Nos anos 1950, a Europa ainda sentia os reflexos da Segunda Guerra Mundial. O continente enfrentava escassez de combustível, infraestrutura precária e uma população em busca de alternativas acessíveis para se locomover. Na Alemanha, a BMW atravessava uma fase crítica: seus luxuosos sedãs vendiam pouco, e a produção de motocicletas não era suficiente para sustentar a empresa. A solução inesperada veio na forma de um carro minúsculo, mas extremamente eficiente, o Isetta.
O Isetta nasceu na Itália, em 1953, idealizado por Ermenegildo Preti e Pierluigi Raggi, engenheiros da Iso Rivolta. O modelo chamou a atenção pela porta única frontal, que mais lembrava uma porta de geladeira, teto de lona, motor de 236 cc e consumo impressionante de cerca de 25 km/l. Apresentada no Salão de Turim, sua proposta era clara: oferecer mobilidade acessível e prática em tempos de escassez.
A BMW, então, visualizou uma oportunidade vital. Em 1954, licenciou o projeto da Isetta e comprou toda a estrutura da versão italiana. O microcarro foi redesenhado na Alemanha e, em 1955, lançado com motor de 247 cc desenvolvido pela própria BMW. Com velocidade máxima de cerca de 85 km/h e consumo de apenas 3 litros a cada 100 km, tornou-se uma opção incrivelmente eficiente.
Sucesso da "motocupê"
Batizada de "motocupê", a Isetta custava 2.550 marcos alemães — um valor muito abaixo dos carros tradicionais da época. Para dirigir o modelo, bastava ter habilitação para motocicletas, o que ampliava ainda mais seu apelo popular. Entre 1955 e 1962, mais de 161 mil unidades foram produzidas, tornando-se o automóvel de motor único mais vendido da história.
Esteticamente, a Isetta era um marco. Seu formato arredondado e design "bubble car" a tornavam inconfundível. O volante articulado se movia junto com a porta frontal, facilitando o acesso ao interior. As janelas deslizantes e o teto solar de lona, que também servia como saída de emergência, reforçavam sua abordagem funcional e criativa.
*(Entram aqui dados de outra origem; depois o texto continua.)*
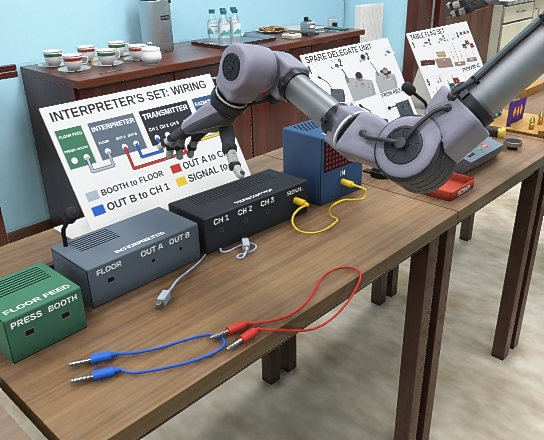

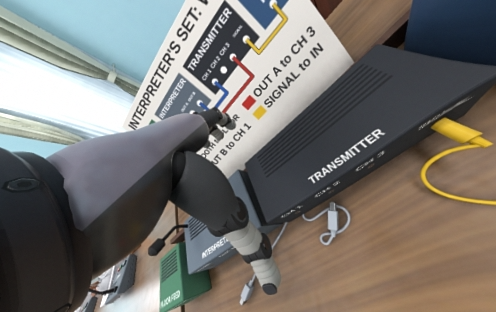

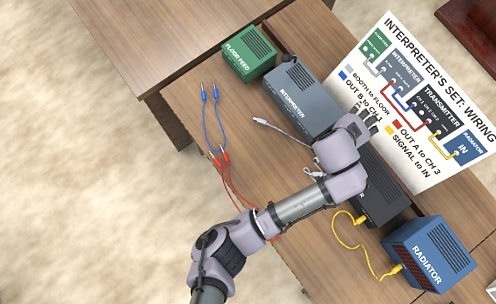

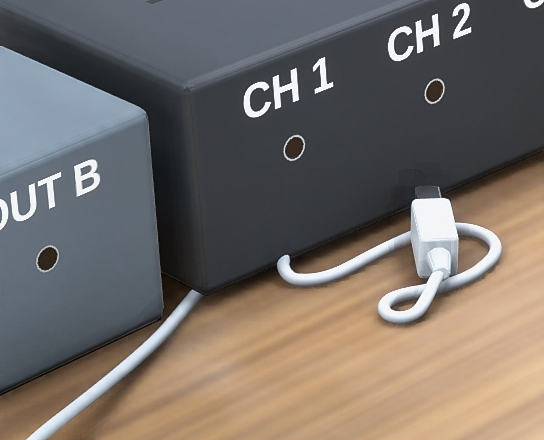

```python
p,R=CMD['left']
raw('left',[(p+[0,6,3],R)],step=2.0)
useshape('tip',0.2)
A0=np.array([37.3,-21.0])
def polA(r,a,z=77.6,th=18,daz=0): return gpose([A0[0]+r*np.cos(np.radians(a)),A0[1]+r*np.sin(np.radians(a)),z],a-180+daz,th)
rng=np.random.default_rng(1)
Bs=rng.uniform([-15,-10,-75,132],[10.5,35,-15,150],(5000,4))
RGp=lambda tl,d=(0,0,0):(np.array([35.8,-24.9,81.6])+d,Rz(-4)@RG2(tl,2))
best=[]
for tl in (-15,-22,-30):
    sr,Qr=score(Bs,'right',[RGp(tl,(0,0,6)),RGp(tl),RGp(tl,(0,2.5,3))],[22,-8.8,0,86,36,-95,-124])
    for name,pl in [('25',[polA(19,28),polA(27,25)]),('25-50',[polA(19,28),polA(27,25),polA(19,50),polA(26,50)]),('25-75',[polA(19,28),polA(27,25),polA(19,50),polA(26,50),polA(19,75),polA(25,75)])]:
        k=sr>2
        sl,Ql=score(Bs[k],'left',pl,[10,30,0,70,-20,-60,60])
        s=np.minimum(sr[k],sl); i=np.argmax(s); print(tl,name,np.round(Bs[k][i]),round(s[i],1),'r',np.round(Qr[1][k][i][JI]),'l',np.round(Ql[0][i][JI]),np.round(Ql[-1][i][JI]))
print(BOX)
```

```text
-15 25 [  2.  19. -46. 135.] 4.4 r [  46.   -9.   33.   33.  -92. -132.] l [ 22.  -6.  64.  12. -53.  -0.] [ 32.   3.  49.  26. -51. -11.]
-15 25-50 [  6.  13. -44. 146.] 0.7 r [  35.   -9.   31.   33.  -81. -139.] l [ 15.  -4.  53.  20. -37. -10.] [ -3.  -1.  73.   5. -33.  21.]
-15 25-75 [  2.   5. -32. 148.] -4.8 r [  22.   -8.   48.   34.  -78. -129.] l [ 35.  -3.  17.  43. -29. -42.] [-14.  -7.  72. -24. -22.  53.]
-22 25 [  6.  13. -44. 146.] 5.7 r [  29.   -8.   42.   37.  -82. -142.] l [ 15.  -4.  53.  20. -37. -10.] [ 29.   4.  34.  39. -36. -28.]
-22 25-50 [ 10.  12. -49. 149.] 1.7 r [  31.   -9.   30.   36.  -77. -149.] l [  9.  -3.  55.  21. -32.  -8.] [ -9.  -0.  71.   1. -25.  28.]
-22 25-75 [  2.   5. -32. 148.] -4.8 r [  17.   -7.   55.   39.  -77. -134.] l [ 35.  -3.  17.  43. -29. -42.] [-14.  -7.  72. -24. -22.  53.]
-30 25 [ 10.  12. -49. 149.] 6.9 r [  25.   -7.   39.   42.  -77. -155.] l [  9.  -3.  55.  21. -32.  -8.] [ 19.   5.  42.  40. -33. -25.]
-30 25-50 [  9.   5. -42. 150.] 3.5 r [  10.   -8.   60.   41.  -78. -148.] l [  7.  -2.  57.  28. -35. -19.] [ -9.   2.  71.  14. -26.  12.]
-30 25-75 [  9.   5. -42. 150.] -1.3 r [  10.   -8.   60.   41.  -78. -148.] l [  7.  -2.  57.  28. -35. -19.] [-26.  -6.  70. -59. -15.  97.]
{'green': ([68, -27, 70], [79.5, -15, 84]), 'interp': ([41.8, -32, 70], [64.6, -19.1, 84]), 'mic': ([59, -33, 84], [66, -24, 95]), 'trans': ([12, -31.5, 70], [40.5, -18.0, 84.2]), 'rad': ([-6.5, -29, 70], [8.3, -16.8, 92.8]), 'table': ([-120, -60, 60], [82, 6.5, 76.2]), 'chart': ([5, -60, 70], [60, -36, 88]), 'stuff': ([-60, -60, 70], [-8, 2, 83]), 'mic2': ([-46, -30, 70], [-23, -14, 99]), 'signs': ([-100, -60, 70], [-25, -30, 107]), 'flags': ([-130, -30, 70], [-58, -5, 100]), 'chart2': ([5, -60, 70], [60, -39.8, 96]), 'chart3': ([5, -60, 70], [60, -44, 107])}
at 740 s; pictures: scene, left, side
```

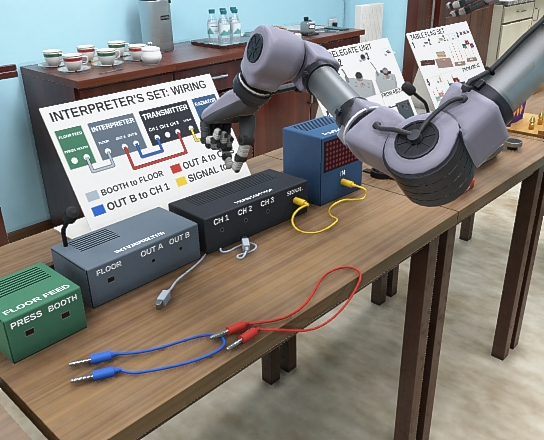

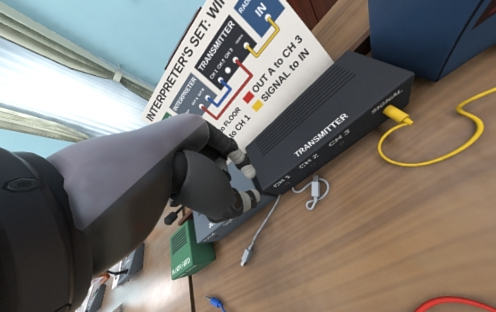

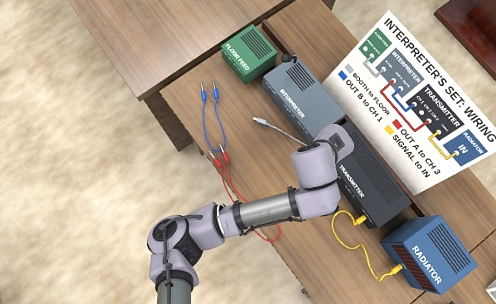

Em 1956, a BMW lançou uma versão com motor de 300 cc, que oferecia mais torque sem sacrificar a economia. A Isetta continuou cumprindo bem seu papel nas cidades e em viagens curtas. Há inclusive registros do microcarro participando da Mille Miglia em 1954, onde, ainda sob o selo Iso, conquistou o pódio em sua categoria.
Além da Alemanha: versões globais
O sucesso da Isetta ultrapassou fronteiras. No Brasil, foi produzida entre 1956 e 1961 pela Romi, em Santa Bárbara d'Oeste (SP), com cerca de 3.000 unidades fabricadas. Na França, a Velam produziu aproximadamente 5.000 unidades, enquanto no Reino Unido, a Isetta foi adaptada com três rodas e volante do lado direito, somando-se às vantagens fiscais locais.
A renda gerada pelas vendas da Isetta foi crucial para a sobrevivência da BMW. Com as finanças estabilizadas, a marca pôde investir em novos projetos, culminando na criação da linha Neue Klasse — um divisor de águas para a montadora, que pavimentou o caminho para os modelos premium que conhecemos hoje.
O legado da Isetta se expandiu com o BMW 600, uma versão alongada para quatro passageiros com motor de 582 cc, lançada em 1957. Embora tenha vendido cerca de 35.000 unidades, o modelo não repetiu o sucesso do original. Ainda assim, ajudou a consolidar o conceito de mobilidade compacta e econômica.
Nas últimas décadas, a Isetta voltou aos holofotes como símbolo de inovação e charme vintage. No BMW World, em Munique, um modelo convertido em elétrico mostra que sua proposta ainda faz sentido. E a startup suíça Microlino reviveu a ideia com um veículo elétrico inspirado no design original: compacto, leve e perfeito para o trânsito urbano.
O que fez da Isetta um marco histórico? Em primeiro lugar, o contexto. Em um período de crise, ela ofereceu uma solução funcional, barata e eficiente. Seu design engenhoso, aliado à acessibilidade e à economia de combustível, provou que é possível inovar com simplicidade. E mais do que salvar a BMW, a Isetta redefiniu o que significava ter um carro: não luxo, mas liberdade.
Olhar para a Isetta é entender como criatividade, design inteligente e eficiência podem, literalmente, mudar o rumo de uma empresa. E talvez também inspirar o futuro da mobilidade urbana, onde menos é mais, e pequenos veículos continuam a abrir grandes caminhos.